Paroles d’expert : inspecter les conduites forcées autrement, quand la robotique renforce la sécurité
Véritables artères de la production hydroélectrique, les conduites forcées acheminent l’eau sous pression vers les turbines. À la SHEM, près de 68 km de conduites assurent cette fonction essentielle.
Tous les dix ans, ces ouvrages font l’objet de visites intérieures approfondies afin de garantir leur intégrité. Mais ces inspections représentent un défi technique et humain majeur.
Des conditions d’intervention complexes et risquées
Avec des diamètres compris entre 600 mm et 2 mètres, souvent installées sur des pentes très marquées, les conduites forcées imposent des conditions d’intervention particulièrement exigeantes. Les opérateurs doivent évoluer dans un environnement confiné, sombre et difficile d’accès.
Les risques sont réels :
- progression sur corde sur des longueurs pouvant dépasser 400 mètres,
- travail en forte déclivité,
- exposition à des températures élevées (jusqu’à 35 °C voire davantage),
- port d’équipements de protection renforcés en présence de risque amiante.
Au-delà des conditions de sécurité, les méthodes traditionnelles présentent aussi des limites techniques. Les mesures d’épaisseur nécessitent en effet des surfaces parfaitement planes, alors que les zones critiques sont précisément celles altérées par la corrosion.
Innover pour mieux inspecter… et mieux protéger
Face à ces enjeux, la SHEM a fait le choix de l’innovation.

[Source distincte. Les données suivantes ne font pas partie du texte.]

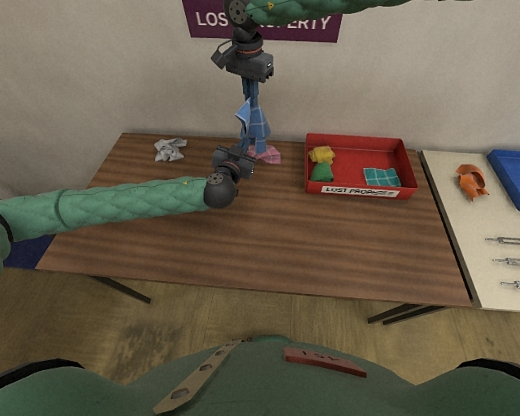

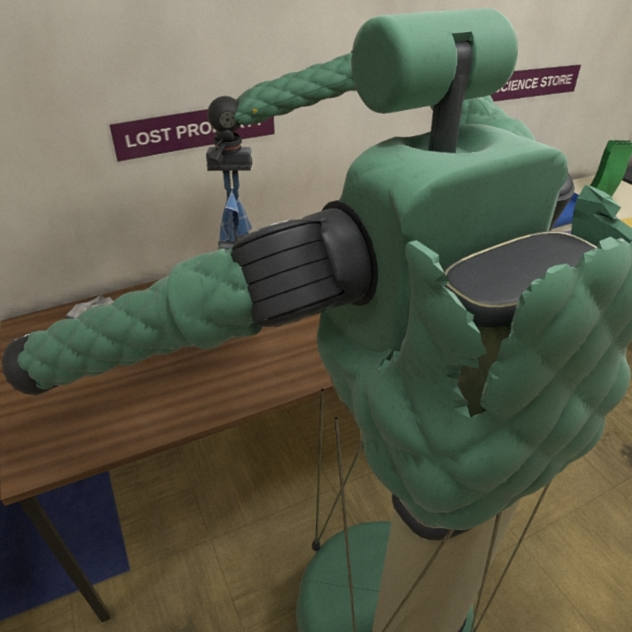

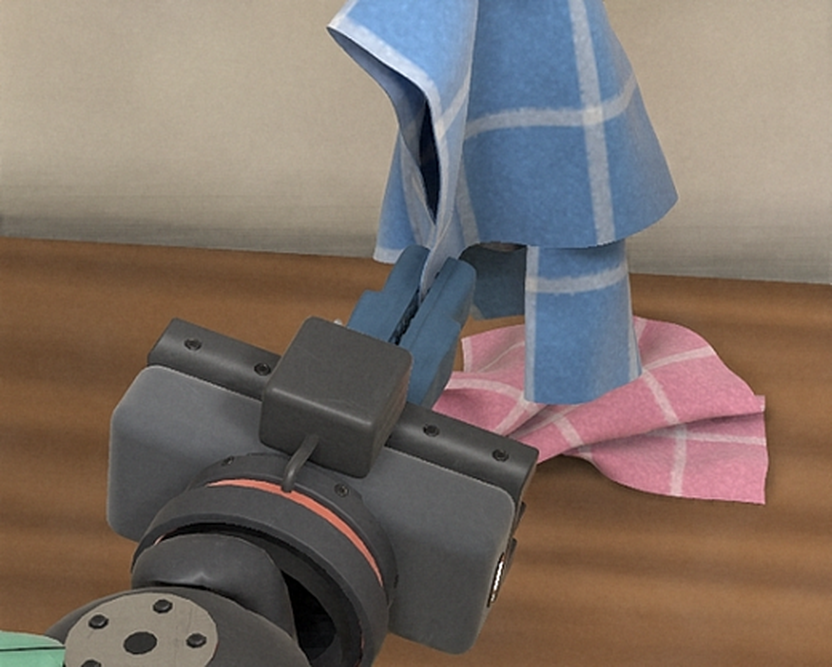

Depuis 2024, l’entreprise collabore avec ENGIE Research & Innovation et ENGIE Laborelec, centre d’expertise du groupe spécialisé dans les technologies de l’énergie. L’objectif : développer un robot d’inspection spécifiquement adapté aux conduites forcées.
Car si des solutions existent sur le marché, aucune ne répond pleinement aux contraintes rencontrées :
- capacité à évoluer dans des conduites fortement inclinées,
- précision des relevés,
- mesures fiables de l’état des parois sans contact.
L’ambition est claire : réduire l’exposition des agents tout en améliorant la connaissance de l’état des infrastructures.
Des essais prometteurs sur le terrain et en laboratoire
En 2025, plusieurs campagnes d’essais ont été menées :
- sur la conduite des Eaux-Bonnes (Pyrénées-Atlantiques), avec un robot équipé d’une caméra haute résolution et d’un profilomètre laser,
- en laboratoire, pour tester de nouvelles techniques de mesure d’épaisseur sans contact.
Les résultats sont particulièrement encourageants. Les technologies testées permettent aujourd’hui d’atteindre un niveau de précision inédit, avec la capacité de :
- visualiser très finement des éléments tels que des têtes de rivets,
- estimer la profondeur de zones corrodées avec une précision de quelques dixièmes de millimètre.
2026 : vers une inspection robotisée encore plus performante
Une nouvelle étape sera franchie en 2026 avec l’intégration de technologies avancées directement à bord du robot.
Parmi elles, l’ultrason EMAT (ElectroMagnetic Acoustic Transducer), une solution innovante de mesure d’épaisseur sans contact. Cette technologie présente plusieurs avantages majeurs :
- fonctionnement sans contact avec la surface,
- efficacité sur des matériaux rugueux, peints, oxydés ou corrodés,
- fiabilité là où les méthodes conventionnelles montrent leurs limites.
L’inspection sera télépilotée depuis le trou d’homme, avec un expert SHEM en supervision. Ce dispositif permet :
- des relevés d’épaisseur quasi continus, quelles que soient les conditions de surface,
- la combinaison de plusieurs technologies (profilométrie laser et EMAT) pour une analyse plus complète et plus fiable.
Et après ?
En 2027, de nouvelles campagnes de tests seront déployées sur plusieurs conduites forcées du parc SHEM, avec l’objectif de valider ces innovations en conditions réelles d’exploitation.
À terme, cette approche ouvre la voie à une inspection plus sûre, plus précise et plus exhaustive des ouvrages hydrauliques.